Mischa-Sarim Vérollet bei EinsLive

Mischa-Sarim Vérollet bei EinsLive

Vor 9 oder 10 Jahren hörte ich erstmals die Sendung Klubbing auf EinsLive. Zu dem Zeitpunkt machten Marc Oliver Schuster und ich – ich war 17 oder 18 – erste zarte Gehversuche in der Welt der Literatur und fortan gab es diesen einen kleinen, wenn auch ausreichend großen, weil zwischenzeitlich unerreichbaren Traum, selbst einmal im Kultkomplex-Café zu sitzen, mit Mike Litt zu quatschen und aus einem meiner Bücher zu lesen.

Was soll ich sagen. Es gibt kaum Schöneres, als wenn sich Träume erfüllen.

Danke, EinsLive. Danke, +-300.000 Hörer oder so. Danke allen, die vor Ort, vorm Radio, via Twitter, E-Mail und SMS dabei waren. Danke allen, die mein Buch noch in der selben Nacht bis auf Platz 143 bei amazon schickten. Danke, Bier!
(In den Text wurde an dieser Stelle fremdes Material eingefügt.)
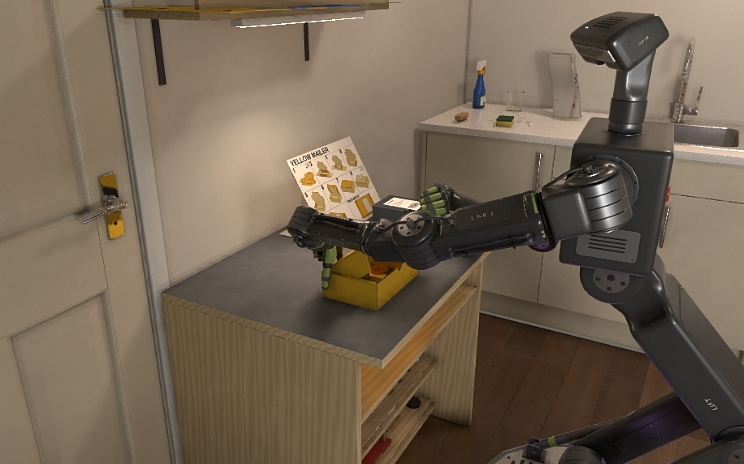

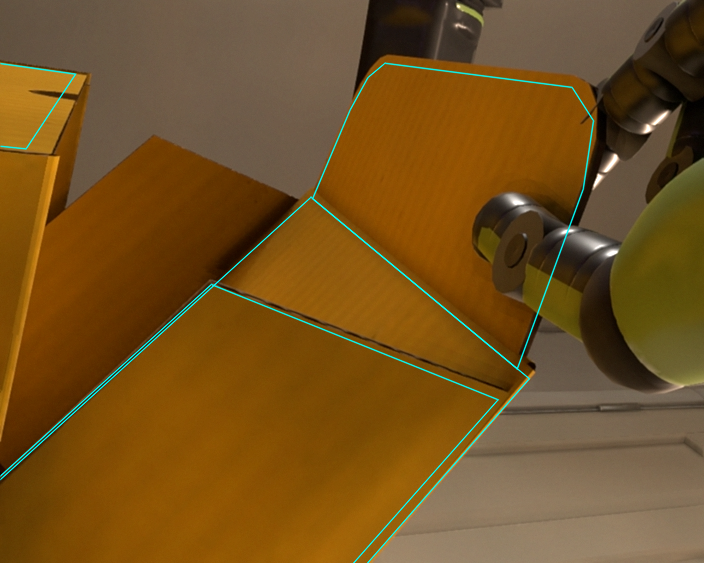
Man wird oft gefragt, warum man das macht, dieses Schreiben und Auftreten, dieses Seelen strippen, warum man das – neben dem tatsächlich sekundären aber nicht zu unterschätzenden finanziellen Vorteil – macht. Die Antwort ist einfach. Beispielsweise wegen Mails, wie der, die ich am Wochenende, nach Klubbing via myspace erhielt:

Ich möchte Dir was erzählen: Der gestrige Abend stand kurz davor sehr einsam und alkoholbedürftig zu werden bis ich einen Anruf von meinen Freunden erhielt. Zehn Minuten später saß ich mit genau diesen Im Auto und wir sind einfach so herumgefahren (Dinge, die die Jugend von heute macht um des Lebens nicht überdrüssig zu werden …) auf durch die Nacht! Wir besuchten unseren guten Freund Mc Donalds und kauften seine Pommes. Bis sich auf einmal Deine Stimme durch die kleinen Radiolautsprecher zwängte. Es schien kurzzeitig wie ein minimalistischer Krieg zwischen Mensch und Machine! Es rauschte und Dir blieb die Stimme weg. Du gegen das Radio: Und Du hast gesiegt (YES!). Von da an saßt du angenehme 20 Minuten mit uns im Auto. Wunderbare Geschichten vor dich hinerzählend, auf den Katzenplatz – hinten mitte, gequetscht. Ich habe versucht mir im Licht der vorbeiziehenden Straßenbeleuchtung den Titel deines neuen Buches und den Termin für Dortmund auf die Arme zu schreiben. Hat super geklappt: Mein Spiegelbild sagt “ttoG .hcid fua hets hcI” (Okay das war gelogen. Aber die Worte haben sich auf meinen Armen vermehrt. Aber nicht einfach als Klone – als Neue Rasse! Danke. Auf die Pommes des Todes!

<3

Für alle, die es verpasst haben, es gern aber nicht verpasst hätten: ARD wie EinsLive selbst bieten meine Lesung aus “Das Leben ist keine Waldorfschule” als Stream an.